THE ETHICS OF GROWTH AND INVESTMENT IN THE AGE OF AI

11
Sep
2018

Image titleThroughout history, major industrial shifts have prompted an examination of the practical and ethical impacts of technological advancements on how people live, how society develops, how systems work and how economic value is created. At the dawn of the Fourth Industrial Revolution, the world finds itself in such a transition; resulting both from technology and the increasing challenges associated with sustainable development.

This transition has significant implications on both management and capital as expectations from stakeholders change, the speed and scale of corporate impact increases, and laws and regulation try and stay abreast.

Corporations and investors have wrestled with issues of technological transformation before, but the nature of the fourth industrial revolution and its global context makes it uniquely challenging. Underlying trends include:

  • Interconnectedness: as the interconnectedness of global business models and value chains increase, so does the societal, political and environmental impact of those decisions. Corporations and Investors will increasingly operate in a world where the ethical dimensions of their choices reach further and have greater potential impact;
  • Transparency: with the world more connected now than ever, uninterrupted information flows bringing to light the consequences of corporate, investor and individual decisions almost instantly, allowing society to discuss and act on their moral and ethical aspects in “real-time”. Transparency means increased external impact goes hand in hand with stakeholders’ perceptions;
  • Computational decision making: algorithm-directed operations generate their greatest value not by supporting human choice and behavior, but by taking people out of the decision/action loop entirely. In ethical, as well as practical, terms, this is entirely new terrain, unprecedented and uncomfortable, making proper assessment of impact and therefore implications for businesses difficult, whilst potentially enlarging that impact enormously.

 

It’s clear that the circle of responsibility that a corporate needs to consider is ever increasing, and that the nature of that responsibility and how it is managed is increasingly important. But this is uncharted territory for all: it’s not as easy as assessing impact, evaluating that impact on commonly understood criteria and acting accordingly.

This does not exonerate business, but increases the need to continuously inquire into the ethical dimension of their decisions: are actions that are now technically and legally possible bad or wrong to do? What principles of fairness should govern who gets access to critical, but scarce, resources or education or economic benefits? Who should be responsible? Who should be accountable? Who should bear the pain and the risk? And what – if anything – should be done to help those who are harmed or whose jobs are lost?
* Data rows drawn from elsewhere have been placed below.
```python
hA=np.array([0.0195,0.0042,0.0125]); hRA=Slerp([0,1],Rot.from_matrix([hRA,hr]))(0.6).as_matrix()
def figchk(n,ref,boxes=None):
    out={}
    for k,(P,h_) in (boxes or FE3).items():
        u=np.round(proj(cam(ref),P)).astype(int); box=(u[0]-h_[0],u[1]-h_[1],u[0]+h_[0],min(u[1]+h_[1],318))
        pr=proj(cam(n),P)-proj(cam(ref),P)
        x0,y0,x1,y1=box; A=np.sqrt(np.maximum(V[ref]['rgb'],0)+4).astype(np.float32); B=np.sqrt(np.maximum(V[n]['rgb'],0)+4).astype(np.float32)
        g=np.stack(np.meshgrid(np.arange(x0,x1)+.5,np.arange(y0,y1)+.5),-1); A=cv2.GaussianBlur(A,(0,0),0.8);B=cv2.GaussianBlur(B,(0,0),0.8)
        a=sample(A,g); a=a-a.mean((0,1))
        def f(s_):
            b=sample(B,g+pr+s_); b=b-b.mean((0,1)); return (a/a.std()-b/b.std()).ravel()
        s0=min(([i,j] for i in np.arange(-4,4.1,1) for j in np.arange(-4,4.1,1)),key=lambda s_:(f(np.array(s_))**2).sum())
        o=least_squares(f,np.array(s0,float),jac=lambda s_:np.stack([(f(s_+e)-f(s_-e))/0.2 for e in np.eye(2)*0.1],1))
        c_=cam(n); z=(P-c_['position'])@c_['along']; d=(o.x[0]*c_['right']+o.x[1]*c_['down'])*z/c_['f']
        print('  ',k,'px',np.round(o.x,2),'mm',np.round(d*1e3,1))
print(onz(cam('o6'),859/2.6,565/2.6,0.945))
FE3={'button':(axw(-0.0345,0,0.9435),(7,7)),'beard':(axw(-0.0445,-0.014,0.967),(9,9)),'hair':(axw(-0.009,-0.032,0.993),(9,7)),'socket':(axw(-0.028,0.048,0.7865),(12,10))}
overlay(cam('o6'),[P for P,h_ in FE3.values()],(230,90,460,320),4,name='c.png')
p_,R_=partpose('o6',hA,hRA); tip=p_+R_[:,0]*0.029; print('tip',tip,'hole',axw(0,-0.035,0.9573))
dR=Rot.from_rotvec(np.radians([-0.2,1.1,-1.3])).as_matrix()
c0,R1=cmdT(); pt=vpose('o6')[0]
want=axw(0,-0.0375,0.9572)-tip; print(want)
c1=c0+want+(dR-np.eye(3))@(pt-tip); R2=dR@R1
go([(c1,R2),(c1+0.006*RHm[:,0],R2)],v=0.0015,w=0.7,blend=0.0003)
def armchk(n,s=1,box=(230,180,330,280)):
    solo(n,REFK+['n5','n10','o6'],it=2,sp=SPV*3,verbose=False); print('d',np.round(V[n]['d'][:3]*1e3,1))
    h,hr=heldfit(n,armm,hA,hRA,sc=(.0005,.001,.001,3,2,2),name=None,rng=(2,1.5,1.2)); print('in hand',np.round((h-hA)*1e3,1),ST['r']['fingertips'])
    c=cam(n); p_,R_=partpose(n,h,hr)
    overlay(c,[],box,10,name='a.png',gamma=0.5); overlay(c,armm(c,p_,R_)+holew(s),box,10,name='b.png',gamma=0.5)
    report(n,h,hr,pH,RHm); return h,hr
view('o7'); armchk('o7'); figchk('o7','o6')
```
In this world, managers will either get their arms around such challenges and capitalize on the associated opportunities or will fail to do so, finding themselves either:

  • Miscalculating the risks associated with the magnitude and complexity of the effects of their decisions on society, economic activity and the way this influences their stakeholders; or
  • Capitalizing on technological advancements in a way that demonstrably reflects their broader impact; creating sustainable shareholder value based on public trust as much as on efficient business practices.

Accordingly, in its Task Force session on Ethics, Deloitte will focus on:

  • Are the ethical expectations of business really different now? Why?
  • What are the key risks and opportunities?
  • What practical advice do we have for both managers and investors?